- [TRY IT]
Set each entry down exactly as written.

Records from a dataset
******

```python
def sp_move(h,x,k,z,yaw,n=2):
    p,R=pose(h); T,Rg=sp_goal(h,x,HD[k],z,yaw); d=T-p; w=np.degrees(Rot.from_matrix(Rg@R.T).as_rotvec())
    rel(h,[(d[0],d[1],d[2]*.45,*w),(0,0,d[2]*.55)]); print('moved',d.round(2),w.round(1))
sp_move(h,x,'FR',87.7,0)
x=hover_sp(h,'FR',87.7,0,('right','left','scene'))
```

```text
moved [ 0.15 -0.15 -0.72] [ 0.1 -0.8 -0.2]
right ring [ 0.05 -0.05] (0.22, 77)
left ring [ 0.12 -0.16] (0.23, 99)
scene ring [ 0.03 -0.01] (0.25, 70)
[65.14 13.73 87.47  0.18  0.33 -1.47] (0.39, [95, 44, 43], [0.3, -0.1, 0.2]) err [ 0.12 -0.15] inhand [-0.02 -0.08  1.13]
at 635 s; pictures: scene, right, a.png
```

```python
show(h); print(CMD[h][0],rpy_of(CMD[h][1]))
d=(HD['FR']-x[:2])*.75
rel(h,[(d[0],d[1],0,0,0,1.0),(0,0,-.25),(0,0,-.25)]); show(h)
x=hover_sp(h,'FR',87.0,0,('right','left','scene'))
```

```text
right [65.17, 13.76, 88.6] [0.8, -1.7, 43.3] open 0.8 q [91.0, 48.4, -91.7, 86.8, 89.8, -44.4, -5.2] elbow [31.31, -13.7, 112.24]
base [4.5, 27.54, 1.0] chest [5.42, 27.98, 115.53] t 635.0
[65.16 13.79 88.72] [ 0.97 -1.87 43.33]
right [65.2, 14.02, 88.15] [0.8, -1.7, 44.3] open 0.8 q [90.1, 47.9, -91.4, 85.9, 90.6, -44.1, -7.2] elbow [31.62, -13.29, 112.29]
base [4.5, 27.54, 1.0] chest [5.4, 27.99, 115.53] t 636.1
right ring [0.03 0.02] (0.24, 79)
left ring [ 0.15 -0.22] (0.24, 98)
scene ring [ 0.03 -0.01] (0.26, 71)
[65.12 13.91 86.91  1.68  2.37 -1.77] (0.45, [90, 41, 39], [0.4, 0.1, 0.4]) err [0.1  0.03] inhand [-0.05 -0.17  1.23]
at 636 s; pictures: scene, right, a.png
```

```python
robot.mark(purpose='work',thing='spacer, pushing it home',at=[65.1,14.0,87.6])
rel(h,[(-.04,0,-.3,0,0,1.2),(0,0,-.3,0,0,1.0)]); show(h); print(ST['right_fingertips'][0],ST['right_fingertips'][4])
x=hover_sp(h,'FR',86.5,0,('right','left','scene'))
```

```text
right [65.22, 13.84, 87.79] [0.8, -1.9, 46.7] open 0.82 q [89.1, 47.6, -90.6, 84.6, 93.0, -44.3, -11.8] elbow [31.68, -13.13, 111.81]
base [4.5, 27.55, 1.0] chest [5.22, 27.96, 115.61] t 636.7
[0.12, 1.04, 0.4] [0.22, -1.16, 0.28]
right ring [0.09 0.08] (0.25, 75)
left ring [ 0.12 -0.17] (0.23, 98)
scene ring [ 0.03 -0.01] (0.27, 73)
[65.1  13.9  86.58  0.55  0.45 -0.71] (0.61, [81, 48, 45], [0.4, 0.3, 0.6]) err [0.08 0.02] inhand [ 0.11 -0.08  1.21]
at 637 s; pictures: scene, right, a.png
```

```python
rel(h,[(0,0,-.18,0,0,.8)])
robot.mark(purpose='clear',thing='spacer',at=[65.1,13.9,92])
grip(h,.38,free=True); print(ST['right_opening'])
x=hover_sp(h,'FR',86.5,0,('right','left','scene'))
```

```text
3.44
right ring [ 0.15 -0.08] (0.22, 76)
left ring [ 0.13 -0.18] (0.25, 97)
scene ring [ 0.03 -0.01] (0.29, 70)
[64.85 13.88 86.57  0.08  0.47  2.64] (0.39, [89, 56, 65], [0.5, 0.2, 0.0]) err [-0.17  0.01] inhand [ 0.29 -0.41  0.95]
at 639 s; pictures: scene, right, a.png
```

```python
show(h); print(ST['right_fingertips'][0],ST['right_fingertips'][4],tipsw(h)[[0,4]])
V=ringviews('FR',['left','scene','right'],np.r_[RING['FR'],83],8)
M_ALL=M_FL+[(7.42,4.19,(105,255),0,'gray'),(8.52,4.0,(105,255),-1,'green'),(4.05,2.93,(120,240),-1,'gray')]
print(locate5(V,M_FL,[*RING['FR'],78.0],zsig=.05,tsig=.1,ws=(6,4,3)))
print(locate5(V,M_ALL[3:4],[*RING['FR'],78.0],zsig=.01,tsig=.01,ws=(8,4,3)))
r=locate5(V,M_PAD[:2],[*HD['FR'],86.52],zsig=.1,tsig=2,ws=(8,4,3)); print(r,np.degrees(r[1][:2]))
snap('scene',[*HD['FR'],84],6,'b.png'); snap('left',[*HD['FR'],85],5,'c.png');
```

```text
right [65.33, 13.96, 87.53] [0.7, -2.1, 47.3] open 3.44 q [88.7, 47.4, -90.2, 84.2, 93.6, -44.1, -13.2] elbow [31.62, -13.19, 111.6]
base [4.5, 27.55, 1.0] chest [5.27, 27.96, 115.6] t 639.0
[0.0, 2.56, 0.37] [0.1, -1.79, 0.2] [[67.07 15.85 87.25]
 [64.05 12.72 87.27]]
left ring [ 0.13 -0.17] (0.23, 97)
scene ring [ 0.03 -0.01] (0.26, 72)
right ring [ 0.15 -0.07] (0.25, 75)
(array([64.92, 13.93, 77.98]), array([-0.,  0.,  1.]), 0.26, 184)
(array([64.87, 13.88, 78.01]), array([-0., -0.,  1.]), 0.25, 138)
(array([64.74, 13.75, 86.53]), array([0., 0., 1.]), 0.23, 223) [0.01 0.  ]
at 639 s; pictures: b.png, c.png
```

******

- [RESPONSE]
```python
def sp_move(h,x,k,z,yaw,n=2):
    p,R=pose(h); T,Rg=sp_goal(h,x,HD[k],z,yaw); d=T-p; w=np.degrees(Rot.from_matrix(Rg@R.T).as_rotvec())
    rel(h,[(d[0],d[1],d[2]*.45,*w),(0,0,d[2]*.55)]); print('moved',d.round(2),w.round(1))
sp_move(h,x,'FR',87.7,0)
x=hover_sp(h,'FR',87.7,0,('right','left','scene'))
```

```text
moved [ 0.15 -0.15 -0.72] [ 0.1 -0.8 -0.2]
right ring [ 0.05 -0.05] (0.22, 77)
left ring [ 0.12 -0.16] (0.23, 99)
scene ring [ 0.03 -0.01] (0.25, 70)
[65.14 13.73 87.47  0.18  0.33 -1.47] (0.39, [95, 44, 43], [0.3, -0.1, 0.2]) err [ 0.12 -0.15] inhand [-0.02 -0.08  1.13]
at 635 s; pictures: scene, right, a.png
```

```python
show(h); print(CMD[h][0],rpy_of(CMD[h][1]))
d=(HD['FR']-x[:2])*.75
rel(h,[(d[0],d[1],0,0,0,1.0),(0,0,-.25),(0,0,-.25)]); show(h)
x=hover_sp(h,'FR',87.0,0,('right','left','scene'))
```

```text
right [65.17, 13.76, 88.6] [0.8, -1.7, 43.3] open 0.8 q [91.0, 48.4, -91.7, 86.8, 89.8, -44.4, -5.2] elbow [31.31, -13.7, 112.24]
base [4.5, 27.54, 1.0] chest [5.42, 27.98, 115.53] t 635.0
[65.16 13.79 88.72] [ 0.97 -1.87 43.33]
right [65.2, 14.02, 88.15] [0.8, -1.7, 44.3] open 0.8 q [90.1, 47.9, -91.4, 85.9, 90.6, -44.1, -7.2] elbow [31.62, -13.29, 112.29]
base [4.5, 27.54, 1.0] chest [5.4, 27.99, 115.53] t 636.1
right ring [0.03 0.02] (0.24, 79)
left ring [ 0.15 -0.22] (0.24, 98)
scene ring [ 0.03 -0.01] (0.26, 71)
[65.12 13.91 86.91  1.68  2.37 -1.77] (0.45, [90, 41, 39], [0.4, 0.1, 0.4]) err [0.1  0.03] inhand [-0.05 -0.17  1.23]
at 636 s; pictures: scene, right, a.png
```

```python
robot.mark(purpose='work',thing='spacer, pushing it home',at=[65.1,14.0,87.6])
rel(h,[(-.04,0,-.3,0,0,1.2),(0,0,-.3,0,0,1.0)]); show(h); print(ST['right_fingertips'][0],ST['right_fingertips'][4])
x=hover_sp(h,'FR',86.5,0,('right','left','scene'))
```

```text
right [65.22, 13.84, 87.79] [0.8, -1.9, 46.7] open 0.82 q [89.1, 47.6, -90.6, 84.6, 93.0, -44.3, -11.8] elbow [31.68, -13.13, 111.81]
base [4.5, 27.55, 1.0] chest [5.22, 27.96, 115.61] t 636.7
[0.12, 1.04, 0.4] [0.22, -1.16, 0.28]
right ring [0.09 0.08] (0.25, 75)
left ring [ 0.12 -0.17] (0.23, 98)
scene ring [ 0.03 -0.01] (0.27, 73)
[65.1  13.9  86.58  0.55  0.45 -0.71] (0.61, [81, 48, 45], [0.4, 0.3, 0.6]) err [0.08 0.02] inhand [ 0.11 -0.08  1.21]
at 637 s; pictures: scene, right, a.png
```

```python
rel(h,[(0,0,-.18,0,0,.8)])
robot.mark(purpose='clear',thing='spacer',at=[65.1,13.9,92])
grip(h,.38,free=True); print(ST['right_opening'])
x=hover_sp(h,'FR',86.5,0,('right','left','scene'))
```

```text
3.44
right ring [ 0.15 -0.08] (0.22, 76)
left ring [ 0.13 -0.18] (0.25, 97)
scene ring [ 0.03 -0.01] (0.29, 70)
[64.85 13.88 86.57  0.08  0.47  2.64] (0.39, [89, 56, 65], [0.5, 0.2, 0.0]) err [-0.17  0.01] inhand [ 0.29 -0.41  0.95]
at 639 s; pictures: scene, right, a.png
```

```python
show(h); print(ST['right_fingertips'][0],ST['right_fingertips'][4],tipsw(h)[[0,4]])
V=ringviews('FR',['left','scene','right'],np.r_[RING['FR'],83],8)
M_ALL=M_FL+[(7.42,4.19,(105,255),0,'gray'),(8.52,4.0,(105,255),-1,'green'),(4.05,2.93,(120,240),-1,'gray')]
print(locate5(V,M_FL,[*RING['FR'],78.0],zsig=.05,tsig=.1,ws=(6,4,3)))
print(locate5(V,M_ALL[3:4],[*RING['FR'],78.0],zsig=.01,tsig=.01,ws=(8,4,3)))
r=locate5(V,M_PAD[:2],[*HD['FR'],86.52],zsig=.1,tsig=2,ws=(8,4,3)); print(r,np.degrees(r[1][:2]))
snap('scene',[*HD['FR'],84],6,'b.png'); snap('left',[*HD['FR'],85],5,'c.png');
```

```text
right [65.33, 13.96, 87.53] [0.7, -2.1, 47.3] open 3.44 q [88.7, 47.4, -90.2, 84.2, 93.6, -44.1, -13.2] elbow [31.62, -13.19, 111.6]
base [4.5, 27.55, 1.0] chest [5.27, 27.96, 115.6] t 639.0
[0.0, 2.56, 0.37] [0.1, -1.79, 0.2] [[67.07 15.85 87.25]
 [64.05 12.72 87.27]]
left ring [ 0.13 -0.17] (0.23, 97)
scene ring [ 0.03 -0.01] (0.26, 72)
right ring [ 0.15 -0.07] (0.25, 75)
(array([64.92, 13.93, 77.98]), array([-0.,  0.,  1.]), 0.26, 184)
(array([64.87, 13.88, 78.01]), array([-0., -0.,  1.]), 0.25, 138)
(array([64.74, 13.75, 86.53]), array([0., 0., 1.]), 0.23, 223) [0.01 0.  ]
at 639 s; pictures: b.png, c.png
```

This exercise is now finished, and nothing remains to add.